Euphorbia heptagona, sometimes referred to as the milk barrel or pincushion euphorbia, is a subtropical succulent species of flowering plant in the genus Euphorbia native to South Africa. The species is also grown as a houseplant.

== Description ==
Euphorbia heptagona forms dense clusters of small succulent branches. Each branch typically has four ridges, each with a line of long spines. Young spines are often red or yellow, darkening to black as they mature. Like all Euphorbia species, Euphorbia heptagona exudes toxic white latex when damaged.

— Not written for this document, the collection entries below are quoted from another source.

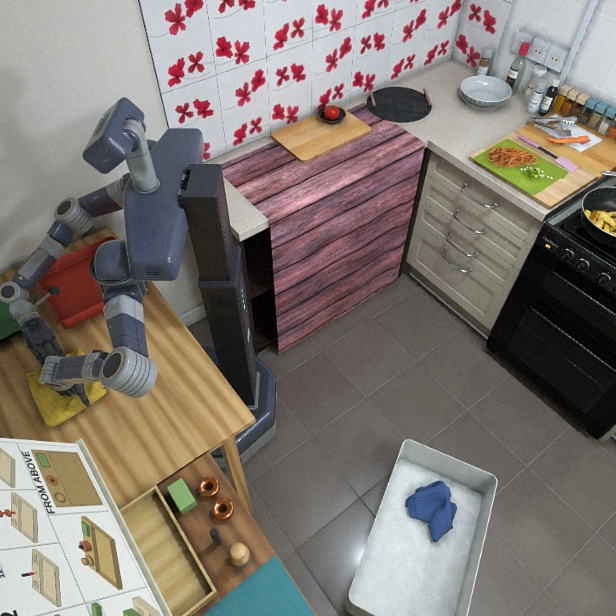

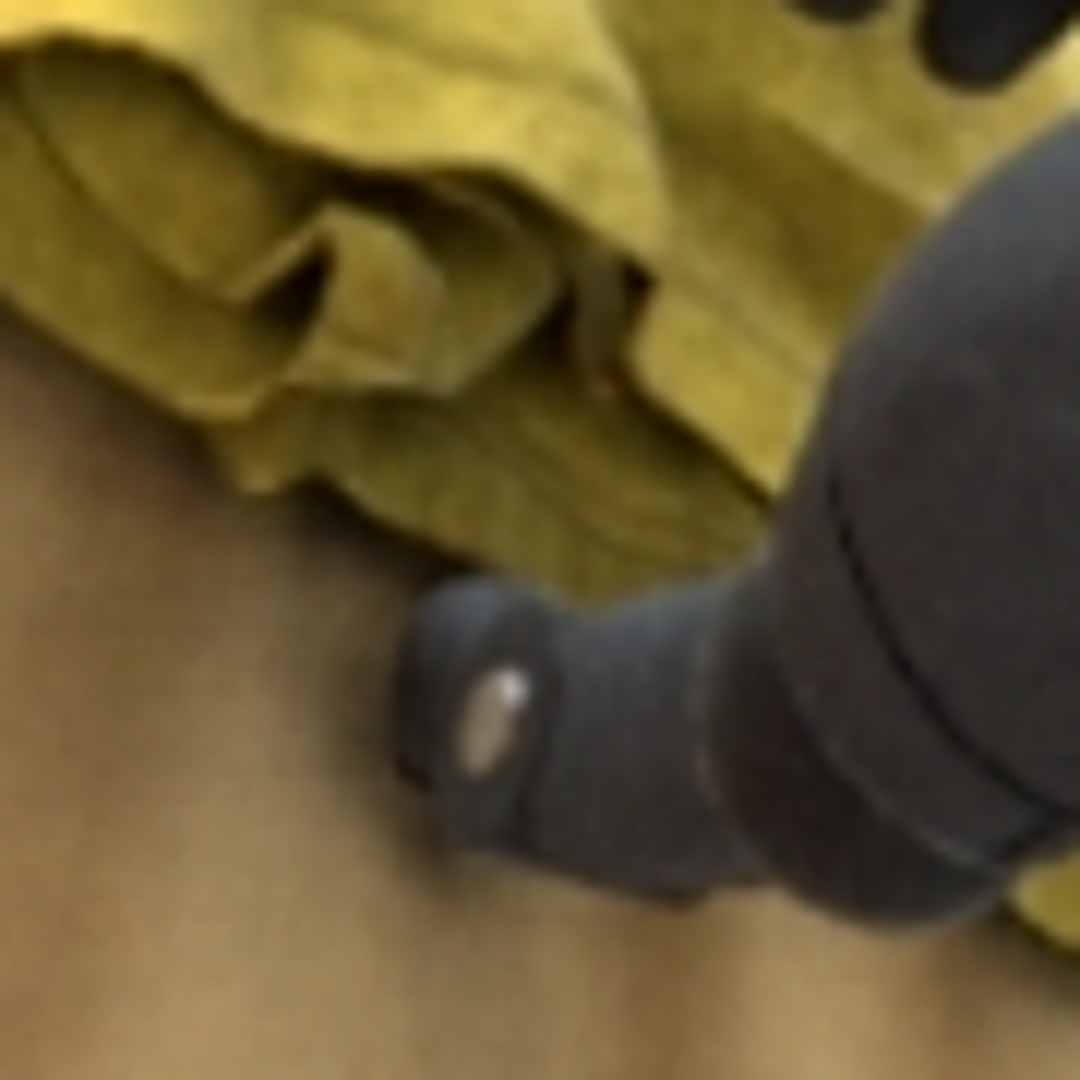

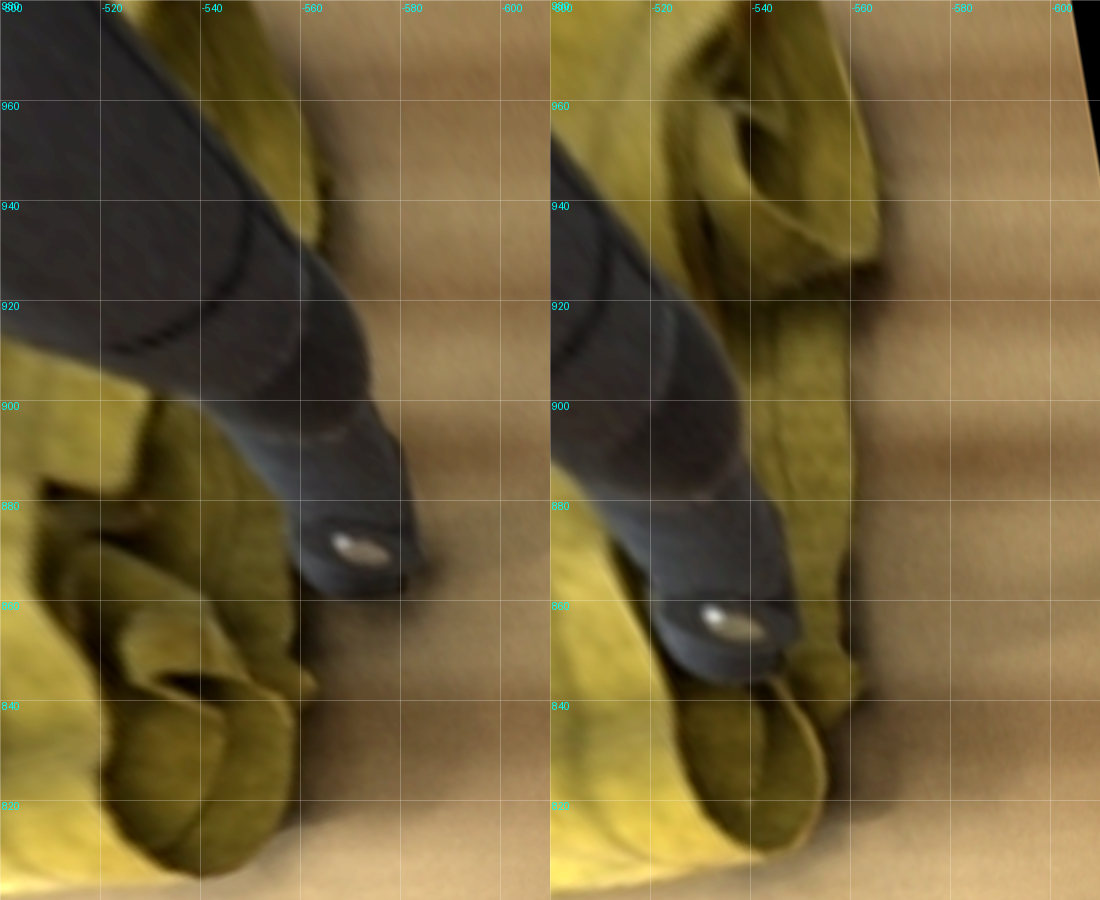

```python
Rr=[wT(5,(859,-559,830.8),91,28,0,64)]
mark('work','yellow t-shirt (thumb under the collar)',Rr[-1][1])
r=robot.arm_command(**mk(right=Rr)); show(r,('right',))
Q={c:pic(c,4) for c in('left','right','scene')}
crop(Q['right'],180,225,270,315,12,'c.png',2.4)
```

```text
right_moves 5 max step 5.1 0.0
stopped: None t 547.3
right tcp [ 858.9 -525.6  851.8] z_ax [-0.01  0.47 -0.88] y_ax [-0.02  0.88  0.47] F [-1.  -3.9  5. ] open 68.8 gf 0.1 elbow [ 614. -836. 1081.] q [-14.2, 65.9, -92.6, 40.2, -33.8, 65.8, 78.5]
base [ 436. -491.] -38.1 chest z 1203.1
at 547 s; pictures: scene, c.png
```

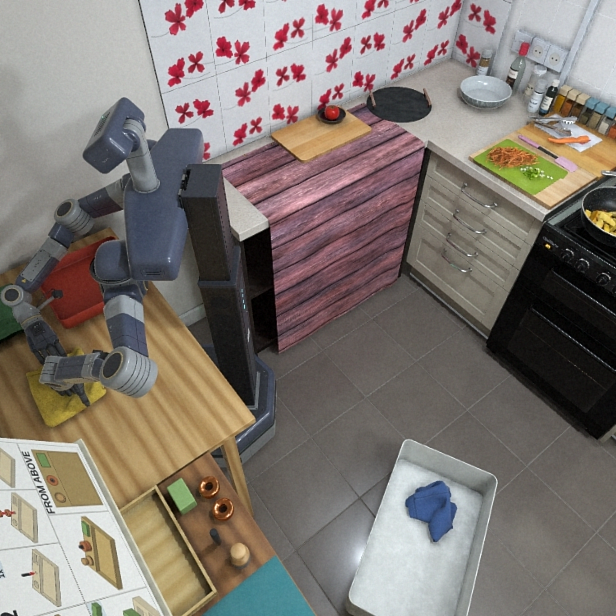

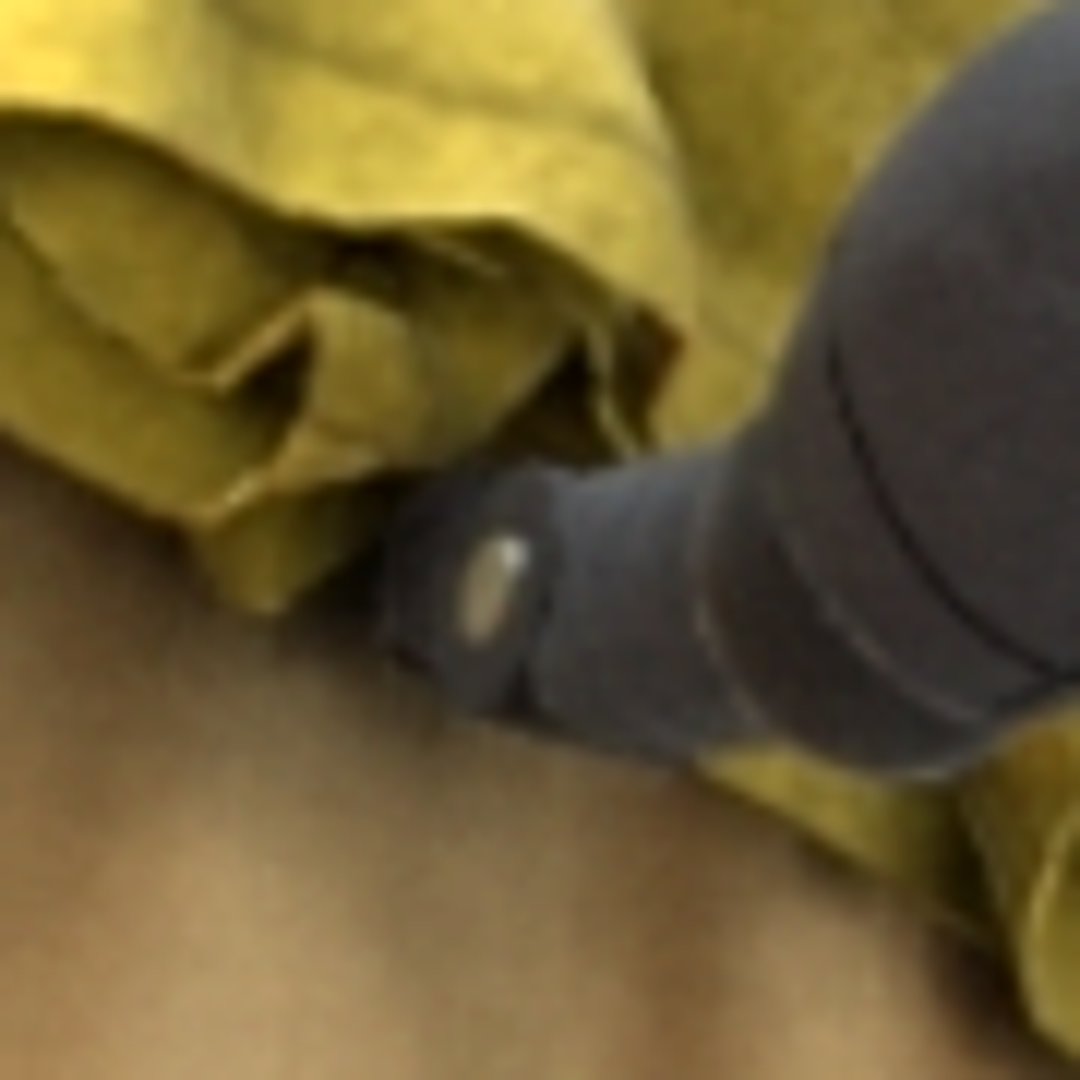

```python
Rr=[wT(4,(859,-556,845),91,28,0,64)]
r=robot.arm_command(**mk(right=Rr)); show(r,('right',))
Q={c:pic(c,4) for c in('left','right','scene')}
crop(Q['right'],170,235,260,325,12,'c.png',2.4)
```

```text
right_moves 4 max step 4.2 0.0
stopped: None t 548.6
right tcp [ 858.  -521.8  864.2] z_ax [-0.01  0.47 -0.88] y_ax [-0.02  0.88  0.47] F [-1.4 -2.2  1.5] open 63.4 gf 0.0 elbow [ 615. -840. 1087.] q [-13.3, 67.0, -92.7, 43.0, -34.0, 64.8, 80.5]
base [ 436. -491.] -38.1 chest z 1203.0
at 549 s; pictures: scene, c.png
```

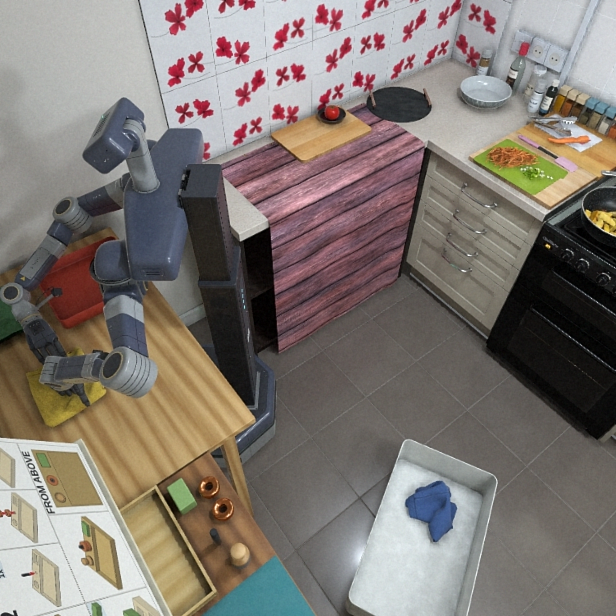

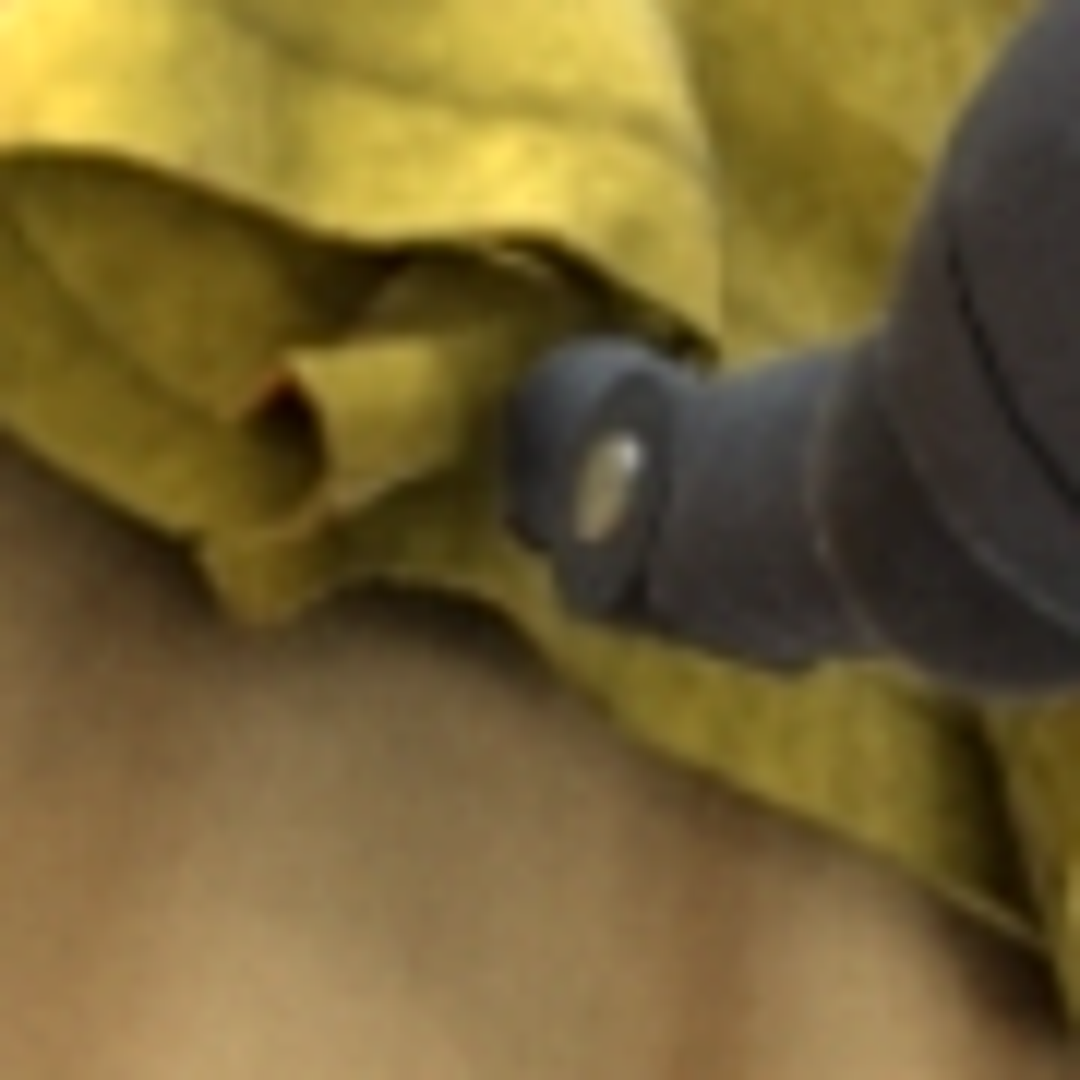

Euphorbia heptagona closely resembles many cacti, but this resemblance is due to convergent evolution. Euphorbias are not closely related to cacti.

Tests on the plant have identified the presence of flavonoids, alkaloids, tannins, glycosides, anthraquinones, triterpenoids, and phytosterols.

== Taxonomy ==
The species was named Euphorbia heptagona in 1753 by Carl Linnaeus. It is classified in the genus Euphorbia as part of the Euphorbiaceae family. It has twelve heterotypic synonyms several varieties, but no accepted varieties.

Table of Synonyms
| Name | Year | Rank |
|---|---|---|
| Anthacantha desmetiana Lem. | 1858 | species |
| Euphorbia atrispina N.E.Br. | 1915 | species |
| Euphorbia atrispina var. viridis A.C.White, R.A.Dyer & B.Sloane | 1941 | variety |
| Euphorbia enopla Boiss. | 1860 | species |
| Euphorbia enopla var. dentata A.Berger | 1906 | variety |
| Euphorbia enopla var. viridis A.C.White, R.A.Dyer & B.Sloane | 1941 | variety |
| Euphorbia heptagona var. dentata (A.Berger) N.E.Br. | 1915 | variety |
| Euphorbia heptagona var. fulvispina A.Berger | 1902 | variety |
| Euphorbia heptagona var. ramosa A.C.White, R.A.Dyer & B.Sloane | 1941 | variety |
| Euphorbia heptagona var. subsessilis A.C.White, R.A.Dyer & B.Sloane | 1941 | variety |
| Euphorbia heptagona var. viridis A.C.White, R.A.Dyer & B.Sloane | 1941 | variety |
| Euphorbia morinii A.Berger | 1907 | species |

== Names ==
Euphorbia heptagona is known by the common name milk barrel.

== Habitat ==
Native to South Africa, Euphorbia heptagona commonly grows in the Eastern Cape and Karoo regions.

It grows best in well-drained soil and with direct sunlight.